For the first time in history, we have made ourselves the subjects of an experiment with results that we do not know".

- Has knowledge derived from environmental research led to any decision-making in health policy?  Can you give us an example?

I mentioned smoking. Control policies provide protection from environmental smoke above all. Another case is the ban on asbestos. Here we have seen the case in Cerdanyola where both workers and residents died from cancer of the lungs and pleural cavity. The prohibition of smoking and asbestos are success stories. The opposite is true of air pollution inside buildings. It is the fourth major risk factor for health, ahead of obesity, lack of exercise or malnutrition. But it happens in developing countries. And the measures with new domestic combustion processes have failed, usually due to the weight of tradition.

- What are the environmental challenges in Barcelona? What is the measure that you think is most urgent to implement?

Pollution of the city by motor traffic is by far the most important. We must make space for citizens by applying a range of initiatives. The plan for large blocks and landscaping two out of every three streets is promising. The congestion zone, with limited access depending on the vehicle's pollution level, is the most widely used measure in Europe.

- What do the results of your studies say about how air pollution affects children?
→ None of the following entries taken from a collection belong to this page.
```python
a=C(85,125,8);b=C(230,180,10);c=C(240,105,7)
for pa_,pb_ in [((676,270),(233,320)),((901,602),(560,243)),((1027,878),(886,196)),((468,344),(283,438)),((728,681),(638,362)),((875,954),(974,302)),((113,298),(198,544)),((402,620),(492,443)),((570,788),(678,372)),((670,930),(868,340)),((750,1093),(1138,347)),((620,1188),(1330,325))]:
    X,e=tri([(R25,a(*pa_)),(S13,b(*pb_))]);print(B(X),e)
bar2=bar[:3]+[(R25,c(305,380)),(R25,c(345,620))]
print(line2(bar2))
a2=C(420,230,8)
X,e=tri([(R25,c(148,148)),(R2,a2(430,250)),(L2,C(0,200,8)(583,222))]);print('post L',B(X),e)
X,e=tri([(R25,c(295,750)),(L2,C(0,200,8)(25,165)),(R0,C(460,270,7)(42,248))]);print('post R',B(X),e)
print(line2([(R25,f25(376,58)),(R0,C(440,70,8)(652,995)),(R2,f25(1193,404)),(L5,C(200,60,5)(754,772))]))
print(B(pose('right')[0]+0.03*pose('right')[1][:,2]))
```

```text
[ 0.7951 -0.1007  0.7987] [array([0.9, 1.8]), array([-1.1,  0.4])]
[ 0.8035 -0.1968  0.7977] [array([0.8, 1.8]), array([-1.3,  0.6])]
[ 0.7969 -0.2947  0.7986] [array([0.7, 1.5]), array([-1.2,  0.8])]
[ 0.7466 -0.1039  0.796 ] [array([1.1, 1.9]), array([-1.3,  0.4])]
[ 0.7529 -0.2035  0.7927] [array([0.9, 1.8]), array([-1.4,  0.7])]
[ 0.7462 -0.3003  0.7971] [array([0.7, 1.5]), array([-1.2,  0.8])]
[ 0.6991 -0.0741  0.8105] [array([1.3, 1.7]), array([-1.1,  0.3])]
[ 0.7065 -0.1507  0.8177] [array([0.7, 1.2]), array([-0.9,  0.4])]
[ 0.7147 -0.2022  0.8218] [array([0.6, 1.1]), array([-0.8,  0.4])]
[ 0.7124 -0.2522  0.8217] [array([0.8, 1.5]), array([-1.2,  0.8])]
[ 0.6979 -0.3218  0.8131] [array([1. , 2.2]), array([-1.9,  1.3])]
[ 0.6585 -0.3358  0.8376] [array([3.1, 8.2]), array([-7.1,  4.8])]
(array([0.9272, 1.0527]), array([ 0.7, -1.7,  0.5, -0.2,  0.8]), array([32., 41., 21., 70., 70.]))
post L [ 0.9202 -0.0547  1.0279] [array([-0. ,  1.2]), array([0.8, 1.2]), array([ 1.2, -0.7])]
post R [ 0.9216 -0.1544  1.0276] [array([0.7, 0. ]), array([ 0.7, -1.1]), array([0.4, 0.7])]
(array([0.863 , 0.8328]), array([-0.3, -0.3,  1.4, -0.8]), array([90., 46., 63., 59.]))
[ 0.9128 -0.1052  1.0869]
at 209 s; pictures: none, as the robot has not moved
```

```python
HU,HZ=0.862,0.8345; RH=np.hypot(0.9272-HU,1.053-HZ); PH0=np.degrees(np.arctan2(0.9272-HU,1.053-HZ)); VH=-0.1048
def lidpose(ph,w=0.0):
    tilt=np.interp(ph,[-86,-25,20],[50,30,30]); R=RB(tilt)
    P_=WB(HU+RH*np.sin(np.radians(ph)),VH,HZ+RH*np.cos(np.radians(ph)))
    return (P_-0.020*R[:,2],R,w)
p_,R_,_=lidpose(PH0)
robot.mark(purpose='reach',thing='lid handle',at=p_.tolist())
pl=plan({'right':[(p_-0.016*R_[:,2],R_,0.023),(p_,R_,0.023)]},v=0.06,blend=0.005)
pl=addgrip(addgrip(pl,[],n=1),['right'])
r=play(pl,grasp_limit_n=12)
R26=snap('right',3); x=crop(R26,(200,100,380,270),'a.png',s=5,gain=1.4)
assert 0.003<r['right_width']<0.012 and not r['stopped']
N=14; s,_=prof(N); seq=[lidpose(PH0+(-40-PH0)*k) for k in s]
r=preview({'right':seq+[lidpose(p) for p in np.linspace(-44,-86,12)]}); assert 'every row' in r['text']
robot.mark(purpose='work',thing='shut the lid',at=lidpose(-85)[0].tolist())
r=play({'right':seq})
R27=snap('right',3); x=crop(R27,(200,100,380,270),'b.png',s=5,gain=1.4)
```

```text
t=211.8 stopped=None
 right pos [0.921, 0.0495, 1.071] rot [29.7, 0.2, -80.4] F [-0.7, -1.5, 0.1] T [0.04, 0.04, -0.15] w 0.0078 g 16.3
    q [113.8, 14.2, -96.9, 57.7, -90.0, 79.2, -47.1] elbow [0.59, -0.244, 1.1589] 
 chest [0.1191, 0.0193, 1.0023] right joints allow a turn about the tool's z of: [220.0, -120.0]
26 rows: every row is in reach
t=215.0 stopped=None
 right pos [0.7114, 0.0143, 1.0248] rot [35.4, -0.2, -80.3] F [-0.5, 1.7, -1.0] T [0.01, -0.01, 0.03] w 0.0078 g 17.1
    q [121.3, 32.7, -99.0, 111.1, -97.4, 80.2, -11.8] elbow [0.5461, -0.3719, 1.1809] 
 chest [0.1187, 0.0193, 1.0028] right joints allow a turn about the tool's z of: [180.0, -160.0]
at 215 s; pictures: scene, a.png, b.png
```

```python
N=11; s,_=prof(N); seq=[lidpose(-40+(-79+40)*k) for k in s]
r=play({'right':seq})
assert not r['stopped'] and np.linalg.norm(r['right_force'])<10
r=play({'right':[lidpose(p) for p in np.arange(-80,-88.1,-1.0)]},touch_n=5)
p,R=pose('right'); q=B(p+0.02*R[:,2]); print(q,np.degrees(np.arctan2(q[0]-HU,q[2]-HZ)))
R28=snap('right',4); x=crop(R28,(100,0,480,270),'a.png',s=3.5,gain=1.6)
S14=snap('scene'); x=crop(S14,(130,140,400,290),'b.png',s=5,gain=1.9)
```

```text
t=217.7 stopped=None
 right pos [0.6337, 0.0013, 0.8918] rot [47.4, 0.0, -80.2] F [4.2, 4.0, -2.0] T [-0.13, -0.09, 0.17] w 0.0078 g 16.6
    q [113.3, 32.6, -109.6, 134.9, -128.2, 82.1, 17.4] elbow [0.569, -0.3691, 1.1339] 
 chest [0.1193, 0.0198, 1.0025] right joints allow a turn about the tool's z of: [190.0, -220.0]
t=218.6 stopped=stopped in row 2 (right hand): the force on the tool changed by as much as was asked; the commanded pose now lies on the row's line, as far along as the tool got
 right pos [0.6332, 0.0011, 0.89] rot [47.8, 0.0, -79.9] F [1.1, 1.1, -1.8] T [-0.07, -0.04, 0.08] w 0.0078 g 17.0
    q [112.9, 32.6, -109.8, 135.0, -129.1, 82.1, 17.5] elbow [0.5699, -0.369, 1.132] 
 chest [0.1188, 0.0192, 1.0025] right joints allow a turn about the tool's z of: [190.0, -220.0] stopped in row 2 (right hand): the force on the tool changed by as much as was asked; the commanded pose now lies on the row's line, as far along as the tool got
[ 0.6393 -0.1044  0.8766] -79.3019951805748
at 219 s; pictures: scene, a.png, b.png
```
In recent years, we have discovered that pollution affects prenatal growth, birth weight, respiratory symptoms in early child, the growth of lung function and the growth of mental development.  We have more than enough evidence to act.

" The use of new lab technologies, new sensors for measuring personal pollution and neuroimaging studies allow us to make progress "

- What are you currently working on?

At the moment we are focusing on the effect of the chemical environment, such as hormone disruptors that are common in everyday life (in cosmetics, plastics, food) and air pollution, both during pregnancy and in the early years of life, and their interaction with genetic determinants in the development of the brain and its impact on mental health (mainly disorders like ADHD and behaviour disorders). The use of new lab technologies (what we call "OMIC"), new sensors for measuring personal pollution and neuroimaging studies allow us to make progress.